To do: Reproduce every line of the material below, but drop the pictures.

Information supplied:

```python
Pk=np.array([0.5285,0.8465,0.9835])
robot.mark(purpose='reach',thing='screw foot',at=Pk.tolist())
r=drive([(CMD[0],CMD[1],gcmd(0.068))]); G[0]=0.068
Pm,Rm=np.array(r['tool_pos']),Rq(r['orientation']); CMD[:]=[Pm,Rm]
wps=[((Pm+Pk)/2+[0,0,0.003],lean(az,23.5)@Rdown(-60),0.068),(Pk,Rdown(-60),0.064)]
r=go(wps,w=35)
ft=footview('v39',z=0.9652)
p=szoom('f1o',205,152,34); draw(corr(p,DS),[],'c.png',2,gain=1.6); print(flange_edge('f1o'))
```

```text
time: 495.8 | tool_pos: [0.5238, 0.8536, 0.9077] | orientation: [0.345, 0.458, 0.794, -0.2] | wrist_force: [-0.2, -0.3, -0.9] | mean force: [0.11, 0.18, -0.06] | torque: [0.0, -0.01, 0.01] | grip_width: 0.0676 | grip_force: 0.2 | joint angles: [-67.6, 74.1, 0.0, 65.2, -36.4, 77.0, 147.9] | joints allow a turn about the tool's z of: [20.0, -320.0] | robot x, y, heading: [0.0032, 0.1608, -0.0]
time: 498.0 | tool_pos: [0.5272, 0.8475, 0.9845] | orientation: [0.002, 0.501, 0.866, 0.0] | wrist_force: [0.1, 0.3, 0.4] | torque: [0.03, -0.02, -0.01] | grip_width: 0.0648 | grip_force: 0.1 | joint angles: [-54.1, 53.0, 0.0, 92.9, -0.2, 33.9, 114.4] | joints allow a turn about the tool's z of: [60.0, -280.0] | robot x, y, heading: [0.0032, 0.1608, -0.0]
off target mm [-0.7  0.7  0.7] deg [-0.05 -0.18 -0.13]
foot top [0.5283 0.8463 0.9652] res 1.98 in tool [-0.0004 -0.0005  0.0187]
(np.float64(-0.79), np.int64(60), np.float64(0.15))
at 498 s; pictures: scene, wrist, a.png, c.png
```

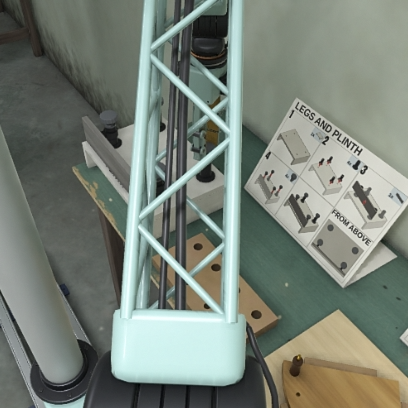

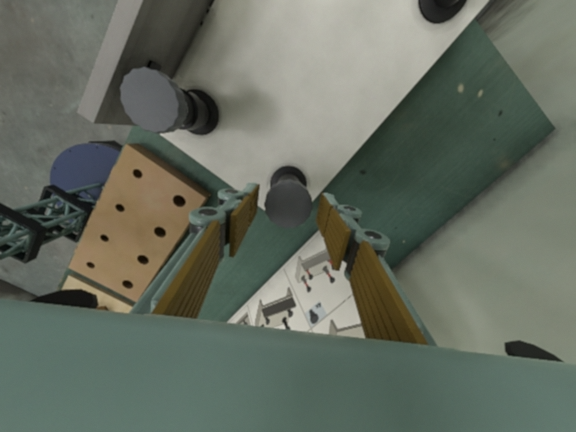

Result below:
```python
Pk=np.array([0.5285,0.8465,0.9835])
robot.mark(purpose='reach',thing='screw foot',at=Pk.tolist())
r=drive([(CMD[0],CMD[1],gcmd(0.068))]); G[0]=0.068
Pm,Rm=np.array(r['tool_pos']),Rq(r['orientation']); CMD[:]=[Pm,Rm]
wps=[((Pm+Pk)/2+[0,0,0.003],lean(az,23.5)@Rdown(-60),0.068),(Pk,Rdown(-60),0.064)]
r=go(wps,w=35)
ft=footview('v39',z=0.9652)
p=szoom('f1o',205,152,34); draw(corr(p,DS),[],'c.png',2,gain=1.6); print(flange_edge('f1o'))
```

```text
time: 495.8 | tool_pos: [0.5238, 0.8536, 0.9077] | orientation: [0.345, 0.458, 0.794, -0.2] | wrist_force: [-0.2, -0.3, -0.9] | mean force: [0.11, 0.18, -0.06] | torque: [0.0, -0.01, 0.01] | grip_width: 0.0676 | grip_force: 0.2 | joint angles: [-67.6, 74.1, 0.0, 65.2, -36.4, 77.0, 147.9] | joints allow a turn about the tool's z of: [20.0, -320.0] | robot x, y, heading: [0.0032, 0.1608, -0.0]
time: 498.0 | tool_pos: [0.5272, 0.8475, 0.9845] | orientation: [0.002, 0.501, 0.866, 0.0] | wrist_force: [0.1, 0.3, 0.4] | torque: [0.03, -0.02, -0.01] | grip_width: 0.0648 | grip_force: 0.1 | joint angles: [-54.1, 53.0, 0.0, 92.9, -0.2, 33.9, 114.4] | joints allow a turn about the tool's z of: [60.0, -280.0] | robot x, y, heading: [0.0032, 0.1608, -0.0]
off target mm [-0.7  0.7  0.7] deg [-0.05 -0.18 -0.13]
foot top [0.5283 0.8463 0.9652] res 1.98 in tool [-0.0004 -0.0005  0.0187]
(np.float64(-0.79), np.int64(60), np.float64(0.15))
at 498 s; pictures: scene, wrist, a.png, c.png
```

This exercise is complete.